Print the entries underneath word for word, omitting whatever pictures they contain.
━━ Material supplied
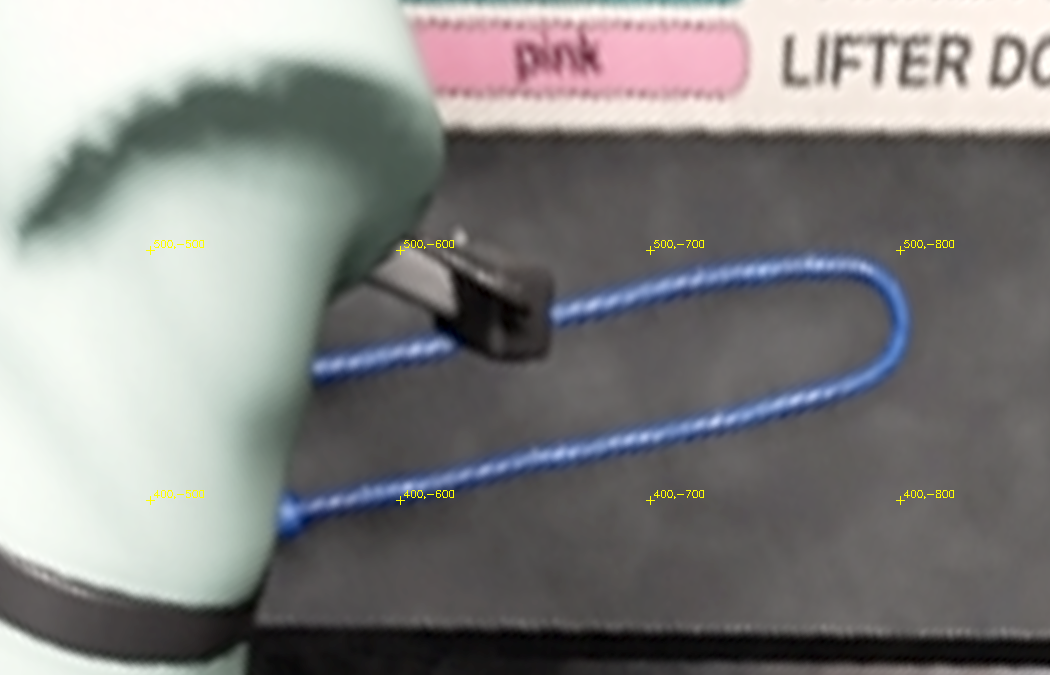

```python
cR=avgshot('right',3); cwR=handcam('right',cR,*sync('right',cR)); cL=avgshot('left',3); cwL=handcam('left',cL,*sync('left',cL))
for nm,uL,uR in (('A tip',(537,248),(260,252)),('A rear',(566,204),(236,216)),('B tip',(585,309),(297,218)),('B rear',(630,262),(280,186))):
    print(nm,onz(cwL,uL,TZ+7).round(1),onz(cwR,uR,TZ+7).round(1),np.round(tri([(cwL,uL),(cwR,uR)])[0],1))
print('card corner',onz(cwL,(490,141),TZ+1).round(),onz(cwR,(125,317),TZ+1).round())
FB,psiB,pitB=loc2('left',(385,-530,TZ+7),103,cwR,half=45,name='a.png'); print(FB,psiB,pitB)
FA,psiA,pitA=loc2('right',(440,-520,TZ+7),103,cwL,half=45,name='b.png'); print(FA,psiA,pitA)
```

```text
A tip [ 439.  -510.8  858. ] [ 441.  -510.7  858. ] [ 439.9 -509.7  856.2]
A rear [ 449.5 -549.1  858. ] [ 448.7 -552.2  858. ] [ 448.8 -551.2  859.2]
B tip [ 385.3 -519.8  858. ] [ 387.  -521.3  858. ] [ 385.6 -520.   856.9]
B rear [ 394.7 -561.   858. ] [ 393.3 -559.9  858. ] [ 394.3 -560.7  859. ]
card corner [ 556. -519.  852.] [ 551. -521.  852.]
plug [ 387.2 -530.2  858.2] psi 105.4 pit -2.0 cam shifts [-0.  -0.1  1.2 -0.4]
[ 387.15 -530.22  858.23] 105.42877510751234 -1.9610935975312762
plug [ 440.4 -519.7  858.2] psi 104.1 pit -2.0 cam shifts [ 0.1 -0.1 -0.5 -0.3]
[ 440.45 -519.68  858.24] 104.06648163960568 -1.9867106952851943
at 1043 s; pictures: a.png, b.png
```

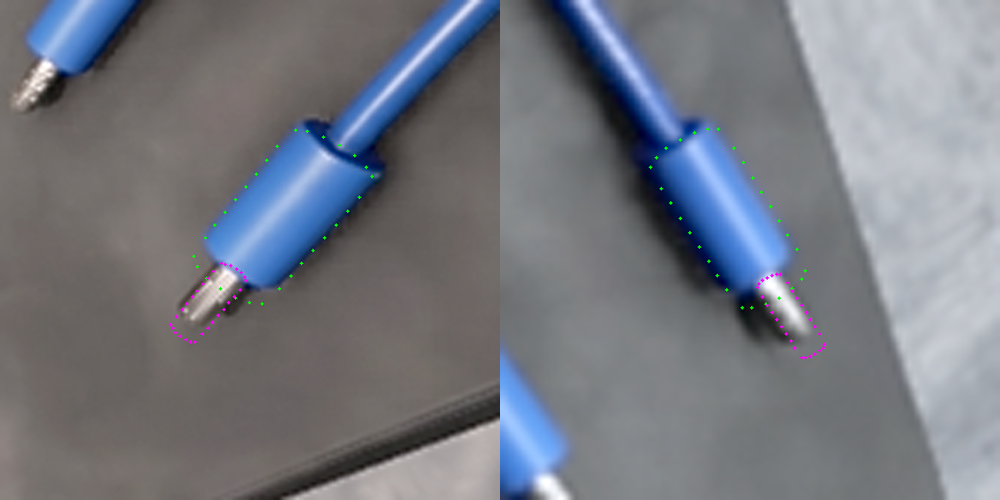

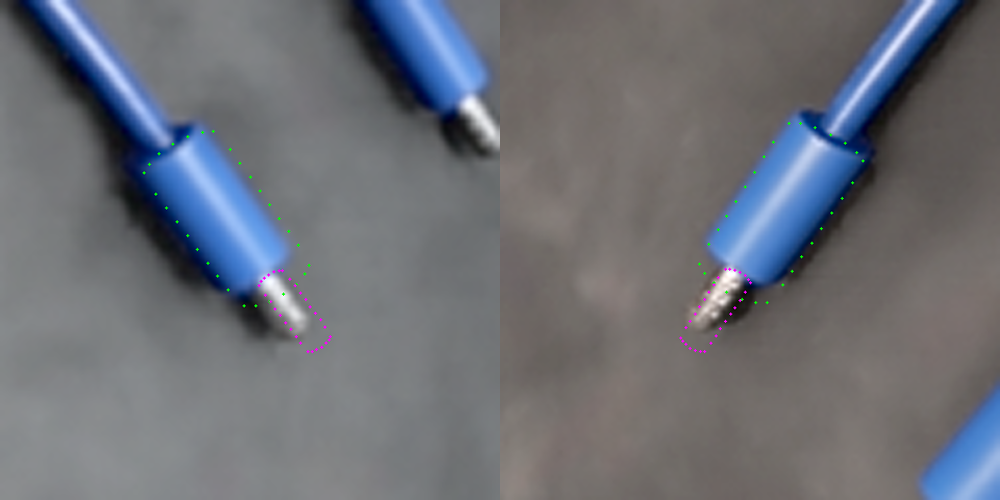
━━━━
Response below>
```python
cR=avgshot('right',3); cwR=handcam('right',cR,*sync('right',cR)); cL=avgshot('left',3); cwL=handcam('left',cL,*sync('left',cL))
for nm,uL,uR in (('A tip',(537,248),(260,252)),('A rear',(566,204),(236,216)),('B tip',(585,309),(297,218)),('B rear',(630,262),(280,186))):
    print(nm,onz(cwL,uL,TZ+7).round(1),onz(cwR,uR,TZ+7).round(1),np.round(tri([(cwL,uL),(cwR,uR)])[0],1))
print('card corner',onz(cwL,(490,141),TZ+1).round(),onz(cwR,(125,317),TZ+1).round())
FB,psiB,pitB=loc2('left',(385,-530,TZ+7),103,cwR,half=45,name='a.png'); print(FB,psiB,pitB)
FA,psiA,pitA=loc2('right',(440,-520,TZ+7),103,cwL,half=45,name='b.png'); print(FA,psiA,pitA)
```

```text
A tip [ 439.  -510.8  858. ] [ 441.  -510.7  858. ] [ 439.9 -509.7  856.2]
A rear [ 449.5 -549.1  858. ] [ 448.7 -552.2  858. ] [ 448.8 -551.2  859.2]
B tip [ 385.3 -519.8  858. ] [ 387.  -521.3  858. ] [ 385.6 -520.   856.9]
B rear [ 394.7 -561.   858. ] [ 393.3 -559.9  858. ] [ 394.3 -560.7  859. ]
card corner [ 556. -519.  852.] [ 551. -521.  852.]
plug [ 387.2 -530.2  858.2] psi 105.4 pit -2.0 cam shifts [-0.  -0.1  1.2 -0.4]
[ 387.15 -530.22  858.23] 105.42877510751234 -1.9610935975312762
plug [ 440.4 -519.7  858.2] psi 104.1 pit -2.0 cam shifts [ 0.1 -0.1 -0.5 -0.3]
[ 440.45 -519.68  858.24] 104.06648163960568 -1.9867106952851943
at 1043 s; pictures: a.png, b.png
```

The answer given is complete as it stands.